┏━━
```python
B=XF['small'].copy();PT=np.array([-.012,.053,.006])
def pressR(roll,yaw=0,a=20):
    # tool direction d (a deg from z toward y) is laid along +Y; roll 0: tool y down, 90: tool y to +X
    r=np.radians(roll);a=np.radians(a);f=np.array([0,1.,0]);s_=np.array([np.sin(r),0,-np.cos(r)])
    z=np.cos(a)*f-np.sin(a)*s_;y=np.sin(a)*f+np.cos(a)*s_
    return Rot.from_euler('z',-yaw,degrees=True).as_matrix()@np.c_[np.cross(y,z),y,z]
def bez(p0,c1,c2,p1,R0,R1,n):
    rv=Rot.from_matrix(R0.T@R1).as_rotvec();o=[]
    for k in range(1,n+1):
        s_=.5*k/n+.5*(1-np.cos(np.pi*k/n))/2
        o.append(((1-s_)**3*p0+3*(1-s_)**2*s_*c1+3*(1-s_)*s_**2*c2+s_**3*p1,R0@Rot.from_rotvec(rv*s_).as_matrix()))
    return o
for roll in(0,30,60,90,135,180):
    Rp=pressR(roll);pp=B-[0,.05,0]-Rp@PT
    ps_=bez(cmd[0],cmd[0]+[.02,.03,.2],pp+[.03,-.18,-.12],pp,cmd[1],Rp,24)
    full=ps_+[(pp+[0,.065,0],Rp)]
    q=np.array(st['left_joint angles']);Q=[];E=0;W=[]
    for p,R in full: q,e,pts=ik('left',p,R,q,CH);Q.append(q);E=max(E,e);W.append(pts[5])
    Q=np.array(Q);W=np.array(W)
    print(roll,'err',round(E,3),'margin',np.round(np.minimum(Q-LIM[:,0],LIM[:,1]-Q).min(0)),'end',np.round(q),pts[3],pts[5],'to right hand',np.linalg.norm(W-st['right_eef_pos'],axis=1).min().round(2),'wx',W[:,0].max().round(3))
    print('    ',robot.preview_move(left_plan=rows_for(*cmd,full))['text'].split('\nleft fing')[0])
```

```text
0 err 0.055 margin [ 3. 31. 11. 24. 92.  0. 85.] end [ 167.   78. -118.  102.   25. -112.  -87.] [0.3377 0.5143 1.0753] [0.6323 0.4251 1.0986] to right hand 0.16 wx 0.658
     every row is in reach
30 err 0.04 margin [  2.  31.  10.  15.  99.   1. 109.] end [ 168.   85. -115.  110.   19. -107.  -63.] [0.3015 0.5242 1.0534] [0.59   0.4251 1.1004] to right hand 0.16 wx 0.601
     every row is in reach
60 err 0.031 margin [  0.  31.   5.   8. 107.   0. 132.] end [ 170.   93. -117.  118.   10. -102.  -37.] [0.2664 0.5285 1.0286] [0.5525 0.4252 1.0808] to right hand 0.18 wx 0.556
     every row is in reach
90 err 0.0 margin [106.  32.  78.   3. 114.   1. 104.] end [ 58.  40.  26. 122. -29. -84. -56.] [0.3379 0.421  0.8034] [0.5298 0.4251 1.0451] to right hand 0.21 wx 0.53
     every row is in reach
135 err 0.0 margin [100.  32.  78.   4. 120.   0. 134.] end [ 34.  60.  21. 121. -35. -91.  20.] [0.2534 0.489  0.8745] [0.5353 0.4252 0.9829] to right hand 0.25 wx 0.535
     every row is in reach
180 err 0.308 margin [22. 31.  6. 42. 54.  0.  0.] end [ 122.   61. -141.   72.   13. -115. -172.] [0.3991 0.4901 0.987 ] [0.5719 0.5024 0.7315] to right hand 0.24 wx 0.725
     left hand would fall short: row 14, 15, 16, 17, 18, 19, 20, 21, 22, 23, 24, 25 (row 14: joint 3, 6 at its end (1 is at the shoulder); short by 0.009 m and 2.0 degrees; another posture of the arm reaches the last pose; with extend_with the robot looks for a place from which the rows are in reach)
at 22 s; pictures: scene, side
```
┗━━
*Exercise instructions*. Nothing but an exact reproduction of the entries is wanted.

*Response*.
```python
B=XF['small'].copy();PT=np.array([-.012,.053,.006])
def pressR(roll,yaw=0,a=20):
    # tool direction d (a deg from z toward y) is laid along +Y; roll 0: tool y down, 90: tool y to +X
    r=np.radians(roll);a=np.radians(a);f=np.array([0,1.,0]);s_=np.array([np.sin(r),0,-np.cos(r)])
    z=np.cos(a)*f-np.sin(a)*s_;y=np.sin(a)*f+np.cos(a)*s_
    return Rot.from_euler('z',-yaw,degrees=True).as_matrix()@np.c_[np.cross(y,z),y,z]
def bez(p0,c1,c2,p1,R0,R1,n):
    rv=Rot.from_matrix(R0.T@R1).as_rotvec();o=[]
    for k in range(1,n+1):
        s_=.5*k/n+.5*(1-np.cos(np.pi*k/n))/2
        o.append(((1-s_)**3*p0+3*(1-s_)**2*s_*c1+3*(1-s_)*s_**2*c2+s_**3*p1,R0@Rot.from_rotvec(rv*s_).as_matrix()))
    return o
for roll in(0,30,60,90,135,180):
    Rp=pressR(roll);pp=B-[0,.05,0]-Rp@PT
    ps_=bez(cmd[0],cmd[0]+[.02,.03,.2],pp+[.03,-.18,-.12],pp,cmd[1],Rp,24)
    full=ps_+[(pp+[0,.065,0],Rp)]
    q=np.array(st['left_joint angles']);Q=[];E=0;W=[]
    for p,R in full: q,e,pts=ik('left',p,R,q,CH);Q.append(q);E=max(E,e);W.append(pts[5])
    Q=np.array(Q);W=np.array(W)
    print(roll,'err',round(E,3),'margin',np.round(np.minimum(Q-LIM[:,0],LIM[:,1]-Q).min(0)),'end',np.round(q),pts[3],pts[5],'to right hand',np.linalg.norm(W-st['right_eef_pos'],axis=1).min().round(2),'wx',W[:,0].max().round(3))
    print('    ',robot.preview_move(left_plan=rows_for(*cmd,full))['text'].split('\nleft fing')[0])
```

```text
0 err 0.055 margin [ 3. 31. 11. 24. 92.  0. 85.] end [ 167.   78. -118.  102.   25. -112.  -87.] [0.3377 0.5143 1.0753] [0.6323 0.4251 1.0986] to right hand 0.16 wx 0.658
     every row is in reach
30 err 0.04 margin [  2.  31.  10.  15.  99.   1. 109.] end [ 168.   85. -115.  110.   19. -107.  -63.] [0.3015 0.5242 1.0534] [0.59   0.4251 1.1004] to right hand 0.16 wx 0.601
     every row is in reach
60 err 0.031 margin [  0.  31.   5.   8. 107.   0. 132.] end [ 170.   93. -117.  118.   10. -102.  -37.] [0.2664 0.5285 1.0286] [0.5525 0.4252 1.0808] to right hand 0.18 wx 0.556
     every row is in reach
90 err 0.0 margin [106.  32.  78.   3. 114.   1. 104.] end [ 58.  40.  26. 122. -29. -84. -56.] [0.3379 0.421  0.8034] [0.5298 0.4251 1.0451] to right hand 0.21 wx 0.53
     every row is in reach
135 err 0.0 margin [100.  32.  78.   4. 120.   0. 134.] end [ 34.  60.  21. 121. -35. -91.  20.] [0.2534 0.489  0.8745] [0.5353 0.4252 0.9829] to right hand 0.25 wx 0.535
     every row is in reach
180 err 0.308 margin [22. 31.  6. 42. 54.  0.  0.] end [ 122.   61. -141.   72.   13. -115. -172.] [0.3991 0.4901 0.987 ] [0.5719 0.5024 0.7315] to right hand 0.24 wx 0.725
     left hand would fall short: row 14, 15, 16, 17, 18, 19, 20, 21, 22, 23, 24, 25 (row 14: joint 3, 6 at its end (1 is at the shoulder); short by 0.009 m and 2.0 degrees; another posture of the arm reaches the last pose; with extend_with the robot looks for a place from which the rows are in reach)
at 22 s; pictures: scene, side
```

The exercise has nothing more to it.